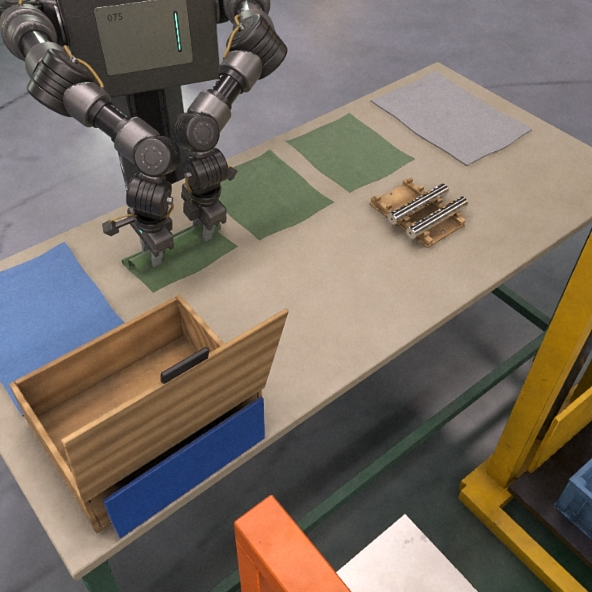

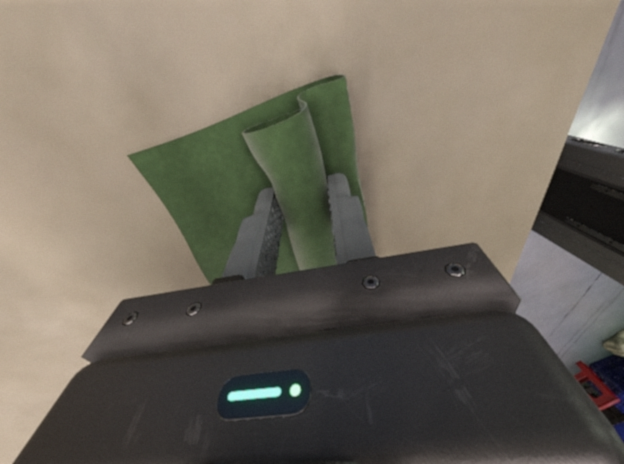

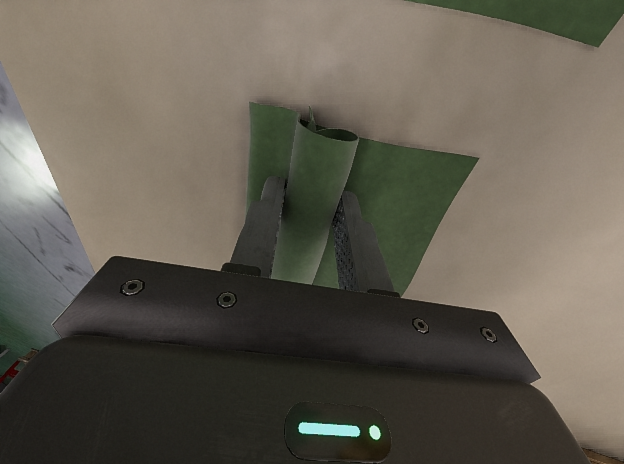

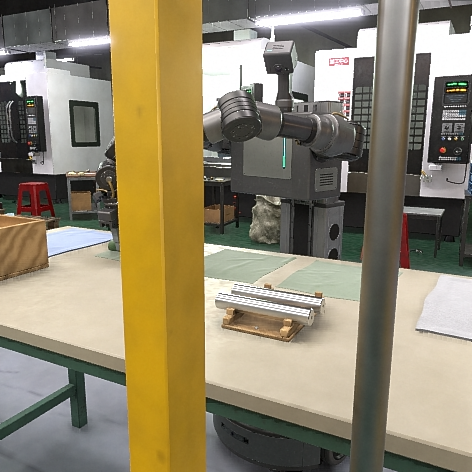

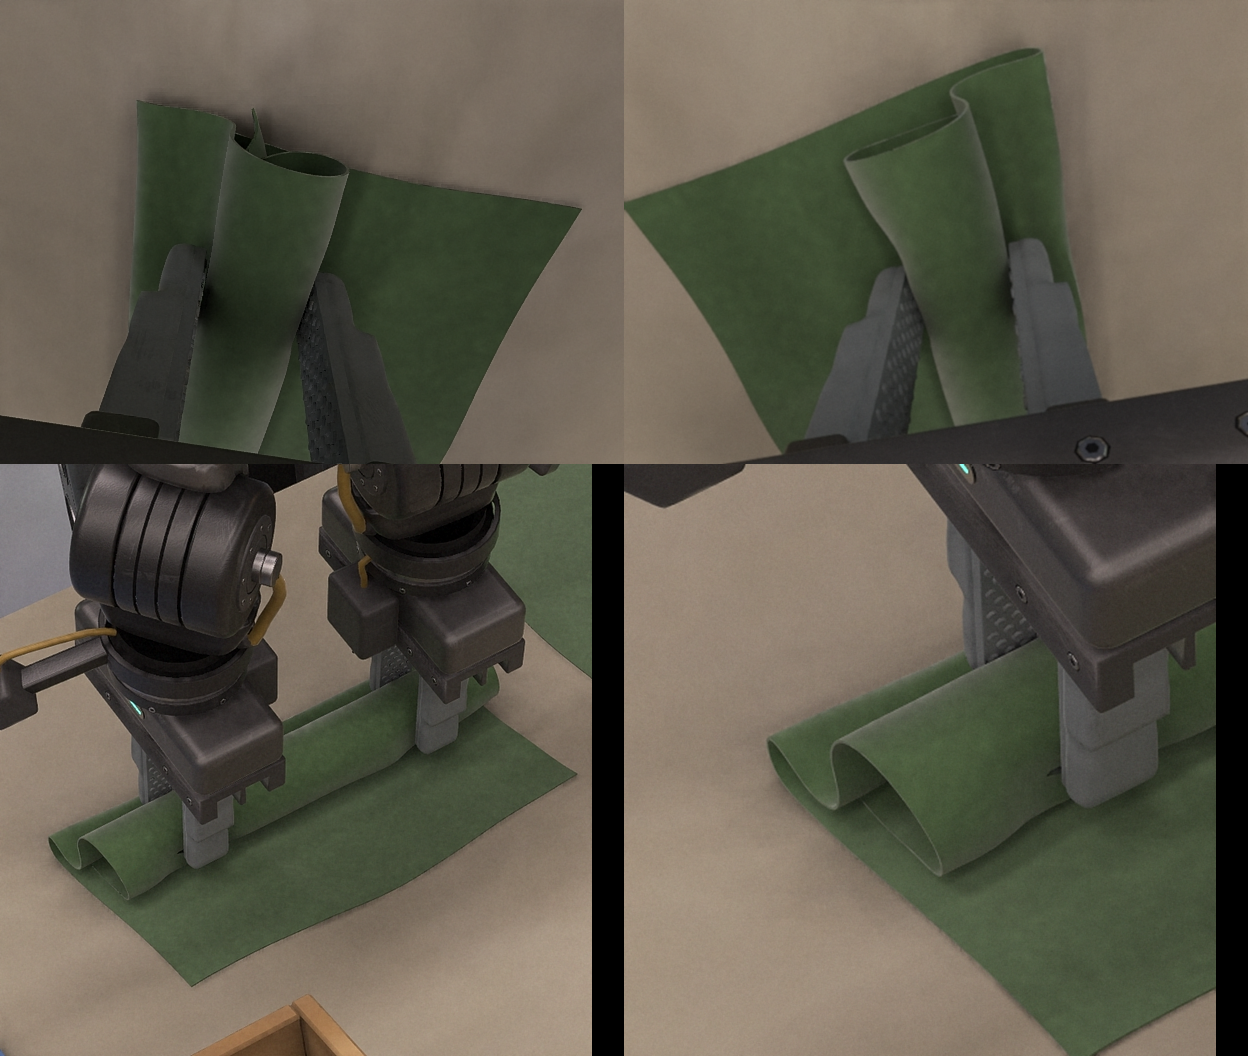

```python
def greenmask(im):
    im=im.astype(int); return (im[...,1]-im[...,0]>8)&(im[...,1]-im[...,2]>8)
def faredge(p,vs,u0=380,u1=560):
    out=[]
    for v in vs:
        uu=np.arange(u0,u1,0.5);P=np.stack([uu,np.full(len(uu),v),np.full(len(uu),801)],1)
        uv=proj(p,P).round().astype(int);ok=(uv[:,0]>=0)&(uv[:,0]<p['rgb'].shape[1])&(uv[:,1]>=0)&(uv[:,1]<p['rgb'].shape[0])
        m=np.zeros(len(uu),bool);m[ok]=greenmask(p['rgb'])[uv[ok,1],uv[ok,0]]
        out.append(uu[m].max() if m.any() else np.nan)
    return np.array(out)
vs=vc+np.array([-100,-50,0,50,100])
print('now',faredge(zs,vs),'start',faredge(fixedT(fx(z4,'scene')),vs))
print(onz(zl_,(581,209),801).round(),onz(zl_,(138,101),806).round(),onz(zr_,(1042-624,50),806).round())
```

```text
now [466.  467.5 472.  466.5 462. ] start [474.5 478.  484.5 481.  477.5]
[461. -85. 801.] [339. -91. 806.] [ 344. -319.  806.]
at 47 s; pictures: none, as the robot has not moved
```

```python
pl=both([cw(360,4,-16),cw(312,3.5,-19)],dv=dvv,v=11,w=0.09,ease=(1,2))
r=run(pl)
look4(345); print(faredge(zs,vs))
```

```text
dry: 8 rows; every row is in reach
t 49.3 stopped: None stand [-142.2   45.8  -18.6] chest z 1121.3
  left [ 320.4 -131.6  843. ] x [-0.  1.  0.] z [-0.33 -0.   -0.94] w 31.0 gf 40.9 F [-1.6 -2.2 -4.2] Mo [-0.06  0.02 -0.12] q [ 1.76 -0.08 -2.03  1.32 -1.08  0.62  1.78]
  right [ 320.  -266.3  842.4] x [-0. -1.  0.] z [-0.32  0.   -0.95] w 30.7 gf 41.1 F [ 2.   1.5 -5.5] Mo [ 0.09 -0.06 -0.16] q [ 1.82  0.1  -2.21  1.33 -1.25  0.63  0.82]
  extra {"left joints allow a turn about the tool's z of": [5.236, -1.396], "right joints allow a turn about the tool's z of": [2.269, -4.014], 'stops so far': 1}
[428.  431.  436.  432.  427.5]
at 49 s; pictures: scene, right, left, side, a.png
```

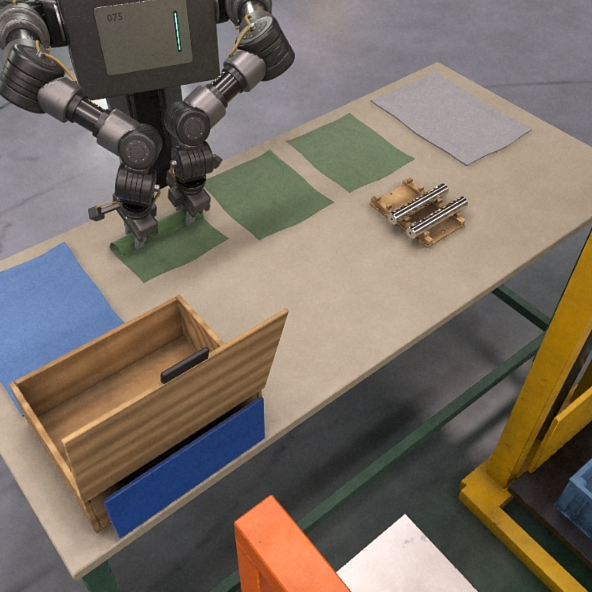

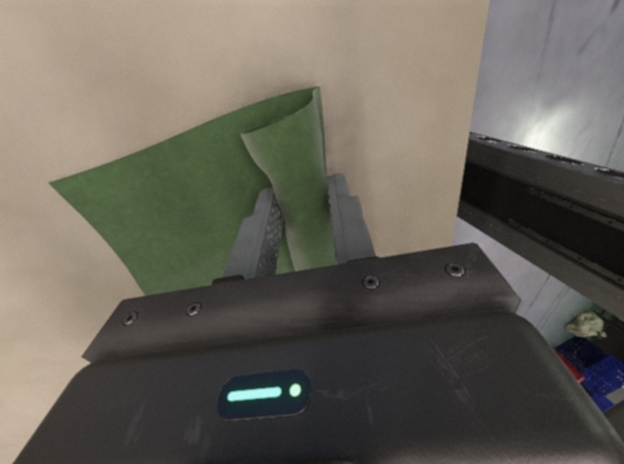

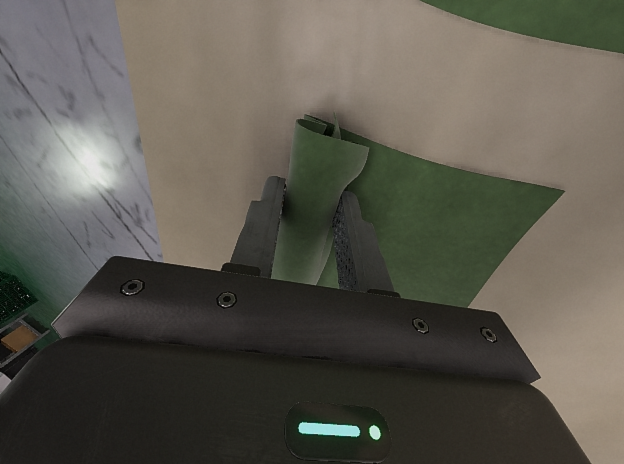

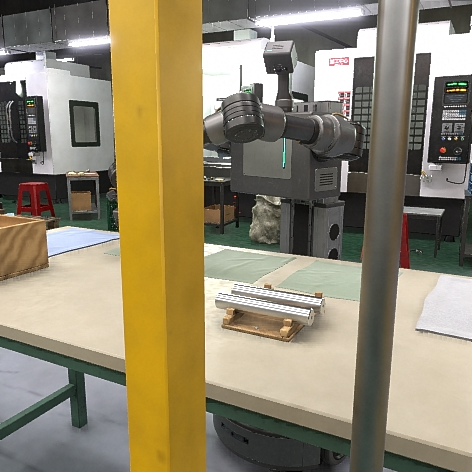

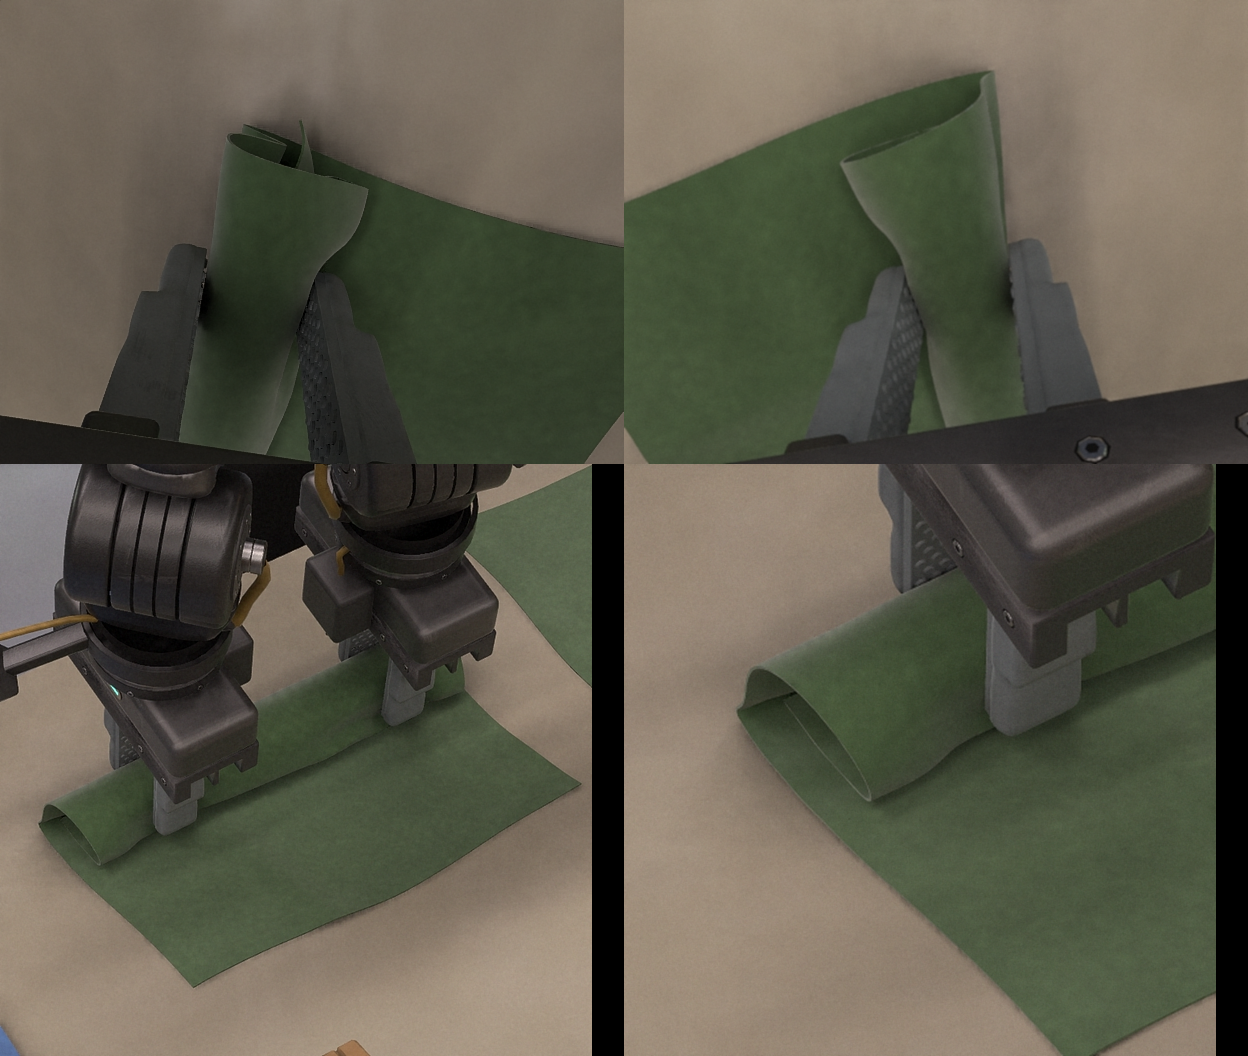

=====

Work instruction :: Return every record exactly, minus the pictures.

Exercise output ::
```python
def greenmask(im):
    im=im.astype(int); return (im[...,1]-im[...,0]>8)&(im[...,1]-im[...,2]>8)
def faredge(p,vs,u0=380,u1=560):
    out=[]
    for v in vs:
        uu=np.arange(u0,u1,0.5);P=np.stack([uu,np.full(len(uu),v),np.full(len(uu),801)],1)
        uv=proj(p,P).round().astype(int);ok=(uv[:,0]>=0)&(uv[:,0]<p['rgb'].shape[1])&(uv[:,1]>=0)&(uv[:,1]<p['rgb'].shape[0])
        m=np.zeros(len(uu),bool);m[ok]=greenmask(p['rgb'])[uv[ok,1],uv[ok,0]]
        out.append(uu[m].max() if m.any() else np.nan)
    return np.array(out)
vs=vc+np.array([-100,-50,0,50,100])
print('now',faredge(zs,vs),'start',faredge(fixedT(fx(z4,'scene')),vs))
print(onz(zl_,(581,209),801).round(),onz(zl_,(138,101),806).round(),onz(zr_,(1042-624,50),806).round())
```

```text
now [466.  467.5 472.  466.5 462. ] start [474.5 478.  484.5 481.  477.5]
[461. -85. 801.] [339. -91. 806.] [ 344. -319.  806.]
at 47 s; pictures: none, as the robot has not moved
```

```python
pl=both([cw(360,4,-16),cw(312,3.5,-19)],dv=dvv,v=11,w=0.09,ease=(1,2))
r=run(pl)
look4(345); print(faredge(zs,vs))
```

```text
dry: 8 rows; every row is in reach
t 49.3 stopped: None stand [-142.2   45.8  -18.6] chest z 1121.3
  left [ 320.4 -131.6  843. ] x [-0.  1.  0.] z [-0.33 -0.   -0.94] w 31.0 gf 40.9 F [-1.6 -2.2 -4.2] Mo [-0.06  0.02 -0.12] q [ 1.76 -0.08 -2.03  1.32 -1.08  0.62  1.78]
  right [ 320.  -266.3  842.4] x [-0. -1.  0.] z [-0.32  0.   -0.95] w 30.7 gf 41.1 F [ 2.   1.5 -5.5] Mo [ 0.09 -0.06 -0.16] q [ 1.82  0.1  -2.21  1.33 -1.25  0.63  0.82]
  extra {"left joints allow a turn about the tool's z of": [5.236, -1.396], "right joints allow a turn about the tool's z of": [2.269, -4.014], 'stops so far': 1}
[428.  431.  436.  432.  427.5]
at 49 s; pictures: scene, right, left, side, a.png
```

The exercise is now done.